Il mêle musiques électroniques (« Loin de Cœur »), rock (« Do You Like Pastrami ? ») et de jazz (« S’Wahnsinn », hommage à Albert Mangelsdorff, ou « Rire allemand »). Quelques touches techno sur « Traffic », tandis que le son du steel-drum sur « A Wide Point » évoque le continent asiatique. « Monsieur Bibendum » fait penser aux jeux vocaux impressionnants de Médéric Collignon - bruitages de bouches en tous genres et rires endiablés. On voit donc que Squeezeband élimine les frontières. Cet album malheureusement très court (trente-cinq minutes pour éveiller nos tympans) est plutôt un laboratoire de créativité avec pour ligne directrice la rencontre des styles. L’instrumentation inédite et la réussite, joviale.
L’indémodable formule piano-basse-batterie fonctionne ici fort bien : les mélodies sont jolies et bien ficelées, l’équilibre entre les musiciens maintenu tout au long du disque, les quelques solos très efficaces. Il est cependant dommage que ce trio suédois fasse encore trop penser à E.S.T. et ne parvienne pas à se dégager de son influence : encore quelques années ? En tout cas, à surveiller !
Le titre de cet album est aussi celui du troisième morceau, signé Eric Dolphy, et qu’Aki Takase reprend avec brio. Entièrement solo, il rassemble reprises et compositions originales, confronte passé et présent en un voyage qui dura quatre jours pour Aki Takase, seule dans son studio. Notre voyage à nous dure une bonne heure, pendant laquelle on redécouvre avec plaisir Ornette Coleman, Monk ou Carla Bley, mais où les compositions semblent un peu répétitives. Elle donne l’impression de s’écouter jouer. Dommage, car les reprises sont très réussies.
Riko Goto, p ; Guillaume Arbonville, cb ; Kentaro Suzuki, dr
Six charmantes compositions se suivent et se ressemblent sur ce disque qui regroupe une pianiste et un batteur japonais et un bassiste français. Les balades sont agréables, parfois augmentées d’une folle improvisation, mais l’ensemble demeure dans des tons très tendres.

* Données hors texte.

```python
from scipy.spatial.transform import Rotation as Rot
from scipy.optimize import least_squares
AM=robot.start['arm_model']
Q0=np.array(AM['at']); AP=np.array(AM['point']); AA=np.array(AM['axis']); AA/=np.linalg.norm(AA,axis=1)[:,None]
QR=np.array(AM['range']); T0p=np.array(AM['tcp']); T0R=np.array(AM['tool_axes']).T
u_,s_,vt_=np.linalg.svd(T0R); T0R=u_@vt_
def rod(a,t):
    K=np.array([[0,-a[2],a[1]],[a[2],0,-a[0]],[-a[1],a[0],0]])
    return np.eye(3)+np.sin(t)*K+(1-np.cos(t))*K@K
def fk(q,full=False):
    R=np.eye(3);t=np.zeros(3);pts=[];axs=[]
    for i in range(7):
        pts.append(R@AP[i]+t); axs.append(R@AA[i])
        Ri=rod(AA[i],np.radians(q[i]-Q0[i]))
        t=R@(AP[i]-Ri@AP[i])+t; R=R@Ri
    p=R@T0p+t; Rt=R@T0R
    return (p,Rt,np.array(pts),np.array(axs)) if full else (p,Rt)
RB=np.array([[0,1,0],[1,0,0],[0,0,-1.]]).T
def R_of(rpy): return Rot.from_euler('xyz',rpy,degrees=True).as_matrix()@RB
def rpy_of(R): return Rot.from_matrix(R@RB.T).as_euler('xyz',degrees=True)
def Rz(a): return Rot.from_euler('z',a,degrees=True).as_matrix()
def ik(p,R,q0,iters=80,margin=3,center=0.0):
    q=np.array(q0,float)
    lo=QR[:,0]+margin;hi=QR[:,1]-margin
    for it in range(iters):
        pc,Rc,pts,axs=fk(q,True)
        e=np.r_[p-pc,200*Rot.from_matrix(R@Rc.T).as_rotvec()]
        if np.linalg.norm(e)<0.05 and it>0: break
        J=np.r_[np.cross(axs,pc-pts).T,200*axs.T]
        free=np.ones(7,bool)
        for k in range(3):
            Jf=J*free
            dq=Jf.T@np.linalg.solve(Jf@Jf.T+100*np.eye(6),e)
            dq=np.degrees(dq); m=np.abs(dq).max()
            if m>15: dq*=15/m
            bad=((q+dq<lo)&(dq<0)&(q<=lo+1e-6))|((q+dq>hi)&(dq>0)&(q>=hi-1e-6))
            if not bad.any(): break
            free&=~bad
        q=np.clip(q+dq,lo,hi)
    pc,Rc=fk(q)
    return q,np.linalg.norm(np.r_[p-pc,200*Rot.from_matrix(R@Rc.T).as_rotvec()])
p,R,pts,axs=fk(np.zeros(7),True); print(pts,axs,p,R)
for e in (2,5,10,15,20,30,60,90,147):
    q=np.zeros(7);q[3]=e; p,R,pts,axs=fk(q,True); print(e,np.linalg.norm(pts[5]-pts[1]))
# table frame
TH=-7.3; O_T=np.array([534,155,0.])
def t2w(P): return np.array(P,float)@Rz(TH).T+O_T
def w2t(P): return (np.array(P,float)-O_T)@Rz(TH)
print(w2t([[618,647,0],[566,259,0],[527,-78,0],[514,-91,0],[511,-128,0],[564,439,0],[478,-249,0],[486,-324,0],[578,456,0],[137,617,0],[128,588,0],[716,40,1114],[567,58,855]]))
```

Eri Yamamoto signe avec Duologue un merveilleux voyage auditif. Chaque morceau a été écrit spécialement pour un musicien, qui accompagne seul son piano. Contrebasse, batterie, saxophone l’entraînent dans un dialogue fécond et poétique. Le piano lance le thème, le sax virevolte autour, comme un papillon ; après c’est une batterie qui prend son envol, tout en soulignant avec légèreté le jeu délicat de la pianiste. Ce disque est une porte ouverte à la rêverie, une rêverie douce et agréable.
La mosaïque de la pochette est le reflet de l’éclectisme du disque : les couleurs sont autant d’ambiances différentes, pour un univers coloré et dynamique, allant d’Ornette Coleman aux rythmes traditionnels bulgares. Jannuska annote chaque titre d’une anecdote : ils sont souvent inspirés d’endroits où il est allé ou de personnes qui l’ont influencé, jusqu’à sa petite fille ! L’ensemble des compositions recouvre une large palette d’émotions et invite à une écoute détendue, presque familière.